Economic Trends

  • Boards Of Trade

    Boards Of Trade
    The British set this up to regulate colonial commerce, therefore regulating the economy. Colonists did not protest this act because they understood and accepted mercantalism.
  • Tobacco

    Tobacco
    Introduced by the British in the Chesapeake colonies, tobacco was the most valuable cash crop produced in the southern states. Tobacco was primarily grown by indentured servants or slaves, and played a huge role in the economic growth of the colonies.
  • Slavery

    Slavery
    Slavery is one of the largest factors in the economic growth of the United States. By the 1700s, it was legally established in all 13 colonies. It allowed cash crops to be grown in great quantiies and allowed for huge plantations run on free labor. Without slave labor, the country likely would not have been nearly as successful.
  • Mercantilism

    Mercantilism
    Mercantilism was the economic system of Great Britain in the seventeenth and eighteenth centuries. In mercantilism, the many colonies of an empire all function economically to benefit the mother country, seeking to increase the wealth of that country as much as possible.
  • Navigation Acts

    Navigation Acts
    These laws placed restrictions on certain goods that could only be exported to Britain. This was a subset of mercantilism, and supported the idea that colonies should export raw goods and import finished products. These acts essentially resulted in the economy of the colonies being entirely dependent on what ENgland wanted.
  • Currency Act

    Currency Act
    The Currency Act forbade the colonies from issuing paper money, and this caused a great deal of discontent in the colonies. Colonists found that Britain was exerting too much control. Colonists were especially mad because this was passed during a postwar economic depression, and it only further hurt the economy.
  • The Seven Years' War

    The Seven Years' War
    The end of this war triggered a postwar economic depression, which further angered colonists because of all of the acts that England passed.
  • Stamp Act

    Stamp Act
    The stamp act was instated primarily to raise revenue to support British troops in America. Although later repealed because of widespread colonist anger, it was an example of one of the many taxes that put a strain on the colonies for the benefit of the British economy.
  • Townshend Acts

    Townshend Acts
    These Acts, like the Stamp Act, taxed goods being directly imported from Britain. They also created more government offices to enforce England's power in the colonies.
  • The LA Purchase

    The LA Purchase
    The Louisiana Purchase was the UNited States' greatest purchase of land and expanded the resources and land of the US government by an extreme amount, adding to the growth and prosperity of the economy.
  • Clay's American System

    Clay's American System
    Henry Clay's series of internal improvements included a great deal of transportation projects, like roads and canals. They connected the country in a new way, stimulating the economy and promoting trade.
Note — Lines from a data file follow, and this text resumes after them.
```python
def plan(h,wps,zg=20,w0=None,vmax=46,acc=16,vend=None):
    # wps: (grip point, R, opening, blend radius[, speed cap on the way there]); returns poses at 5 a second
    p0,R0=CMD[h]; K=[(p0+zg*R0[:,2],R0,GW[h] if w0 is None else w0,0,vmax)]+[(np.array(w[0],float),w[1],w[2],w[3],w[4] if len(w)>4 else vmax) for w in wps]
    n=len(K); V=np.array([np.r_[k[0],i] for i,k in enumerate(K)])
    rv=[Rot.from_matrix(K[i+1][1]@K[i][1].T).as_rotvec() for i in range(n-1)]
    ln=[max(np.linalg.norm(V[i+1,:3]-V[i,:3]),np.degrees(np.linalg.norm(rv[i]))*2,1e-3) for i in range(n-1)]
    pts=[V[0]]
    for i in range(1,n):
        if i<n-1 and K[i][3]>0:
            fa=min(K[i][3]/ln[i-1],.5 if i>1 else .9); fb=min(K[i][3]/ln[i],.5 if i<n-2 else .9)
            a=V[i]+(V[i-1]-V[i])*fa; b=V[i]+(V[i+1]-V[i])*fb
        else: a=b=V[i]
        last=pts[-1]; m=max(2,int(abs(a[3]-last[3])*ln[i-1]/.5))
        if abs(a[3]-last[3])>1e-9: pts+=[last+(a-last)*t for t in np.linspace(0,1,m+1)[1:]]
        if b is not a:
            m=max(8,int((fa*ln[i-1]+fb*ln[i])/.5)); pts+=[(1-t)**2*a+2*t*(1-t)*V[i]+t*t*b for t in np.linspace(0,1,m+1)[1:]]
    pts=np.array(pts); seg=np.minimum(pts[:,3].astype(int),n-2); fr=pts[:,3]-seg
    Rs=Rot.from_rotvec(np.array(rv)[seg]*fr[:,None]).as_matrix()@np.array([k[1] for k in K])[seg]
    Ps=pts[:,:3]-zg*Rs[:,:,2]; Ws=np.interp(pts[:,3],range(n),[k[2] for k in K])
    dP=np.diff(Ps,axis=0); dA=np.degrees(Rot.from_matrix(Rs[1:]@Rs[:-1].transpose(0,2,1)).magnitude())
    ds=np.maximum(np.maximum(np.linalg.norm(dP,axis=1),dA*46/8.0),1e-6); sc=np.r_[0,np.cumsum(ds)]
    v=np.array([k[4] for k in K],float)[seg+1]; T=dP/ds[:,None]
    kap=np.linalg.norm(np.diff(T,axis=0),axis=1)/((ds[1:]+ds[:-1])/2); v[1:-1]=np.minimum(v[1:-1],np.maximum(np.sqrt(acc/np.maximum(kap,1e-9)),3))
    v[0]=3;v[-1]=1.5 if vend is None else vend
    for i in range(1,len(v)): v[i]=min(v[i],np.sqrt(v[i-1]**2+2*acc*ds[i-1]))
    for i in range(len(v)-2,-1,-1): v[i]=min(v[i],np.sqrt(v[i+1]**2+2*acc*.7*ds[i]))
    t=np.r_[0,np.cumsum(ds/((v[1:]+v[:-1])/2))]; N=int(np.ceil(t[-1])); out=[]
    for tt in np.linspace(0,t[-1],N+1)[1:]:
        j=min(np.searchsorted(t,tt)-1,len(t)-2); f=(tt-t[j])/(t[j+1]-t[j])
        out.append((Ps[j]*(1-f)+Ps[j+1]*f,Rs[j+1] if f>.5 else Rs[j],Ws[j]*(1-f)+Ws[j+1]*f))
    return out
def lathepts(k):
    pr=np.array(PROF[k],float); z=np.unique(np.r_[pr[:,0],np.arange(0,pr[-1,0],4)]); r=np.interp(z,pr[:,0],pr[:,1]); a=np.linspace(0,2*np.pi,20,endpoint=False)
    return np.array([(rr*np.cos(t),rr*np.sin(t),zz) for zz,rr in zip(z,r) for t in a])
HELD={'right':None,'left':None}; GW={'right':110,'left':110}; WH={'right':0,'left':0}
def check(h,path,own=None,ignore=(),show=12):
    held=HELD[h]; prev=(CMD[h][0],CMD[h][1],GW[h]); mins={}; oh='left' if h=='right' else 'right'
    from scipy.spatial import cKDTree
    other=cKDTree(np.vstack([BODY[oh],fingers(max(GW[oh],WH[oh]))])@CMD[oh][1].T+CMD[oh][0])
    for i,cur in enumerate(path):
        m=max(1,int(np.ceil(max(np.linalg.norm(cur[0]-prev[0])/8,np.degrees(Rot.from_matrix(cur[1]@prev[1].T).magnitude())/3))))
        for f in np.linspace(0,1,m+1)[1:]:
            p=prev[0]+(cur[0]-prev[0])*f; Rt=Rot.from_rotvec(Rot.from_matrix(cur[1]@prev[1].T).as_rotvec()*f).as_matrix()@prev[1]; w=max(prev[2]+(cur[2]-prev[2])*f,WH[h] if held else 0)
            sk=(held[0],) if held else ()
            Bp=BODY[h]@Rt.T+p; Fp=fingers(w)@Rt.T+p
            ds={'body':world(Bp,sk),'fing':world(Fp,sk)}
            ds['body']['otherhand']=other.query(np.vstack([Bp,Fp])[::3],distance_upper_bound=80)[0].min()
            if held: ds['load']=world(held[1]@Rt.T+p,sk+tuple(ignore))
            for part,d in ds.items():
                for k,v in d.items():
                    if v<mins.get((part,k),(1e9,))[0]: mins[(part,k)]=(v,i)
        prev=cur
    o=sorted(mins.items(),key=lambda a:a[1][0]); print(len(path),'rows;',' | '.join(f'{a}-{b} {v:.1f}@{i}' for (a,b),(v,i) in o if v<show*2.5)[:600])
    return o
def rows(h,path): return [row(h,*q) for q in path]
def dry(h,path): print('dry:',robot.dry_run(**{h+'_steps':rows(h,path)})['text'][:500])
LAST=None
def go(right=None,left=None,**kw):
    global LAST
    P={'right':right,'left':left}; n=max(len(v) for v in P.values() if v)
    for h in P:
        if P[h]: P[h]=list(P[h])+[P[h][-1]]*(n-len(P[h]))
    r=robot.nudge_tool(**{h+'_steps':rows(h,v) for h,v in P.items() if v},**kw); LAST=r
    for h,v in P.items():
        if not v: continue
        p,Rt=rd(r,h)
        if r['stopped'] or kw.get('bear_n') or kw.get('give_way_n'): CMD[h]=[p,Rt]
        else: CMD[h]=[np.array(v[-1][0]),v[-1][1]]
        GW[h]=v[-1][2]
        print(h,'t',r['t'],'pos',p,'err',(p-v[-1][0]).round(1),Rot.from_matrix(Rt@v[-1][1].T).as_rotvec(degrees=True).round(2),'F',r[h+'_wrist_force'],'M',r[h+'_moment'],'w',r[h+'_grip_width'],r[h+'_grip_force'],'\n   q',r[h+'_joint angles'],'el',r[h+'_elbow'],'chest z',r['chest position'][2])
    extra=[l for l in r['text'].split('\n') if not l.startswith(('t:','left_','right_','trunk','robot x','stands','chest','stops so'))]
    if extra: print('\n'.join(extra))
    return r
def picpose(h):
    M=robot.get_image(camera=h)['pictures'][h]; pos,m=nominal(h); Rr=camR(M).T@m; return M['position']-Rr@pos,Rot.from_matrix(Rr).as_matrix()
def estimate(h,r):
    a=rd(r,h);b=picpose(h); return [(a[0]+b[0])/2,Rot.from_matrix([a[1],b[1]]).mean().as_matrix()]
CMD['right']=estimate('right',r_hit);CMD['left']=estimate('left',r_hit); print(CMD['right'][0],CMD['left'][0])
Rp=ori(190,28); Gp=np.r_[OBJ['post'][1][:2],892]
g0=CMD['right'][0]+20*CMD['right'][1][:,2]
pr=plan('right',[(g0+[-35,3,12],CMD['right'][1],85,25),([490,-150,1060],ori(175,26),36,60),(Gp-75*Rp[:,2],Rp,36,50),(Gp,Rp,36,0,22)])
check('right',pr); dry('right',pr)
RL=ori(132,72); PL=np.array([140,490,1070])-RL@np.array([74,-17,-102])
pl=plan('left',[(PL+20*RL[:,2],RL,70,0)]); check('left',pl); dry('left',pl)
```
However, they created new tariffs to fund the improvements and other domestic industries.
  • Bank Veto

    Bank Veto
    Jackson vetoes the current system of a national bank, distributing the money to state banks. This hurts the economy severely and causes an expansion of credit and speculation.
  • Manifest Destiny

    Manifest Destiny
    This term refers to the American feeling that there was a right to expand and conquer the entire continent. This ultimately leads to the territorial, economical, and trade expansion of the entire country, as it will more than double in size by the time expansion ends.
  • 13th Amendment

    13th Amendment
    This amendment essentially crashed the southern economy, as it outlawed the slave labor it was so dependent on. It set the south back decades and resulted in an extreme variance of wealth between the north and the south to this day.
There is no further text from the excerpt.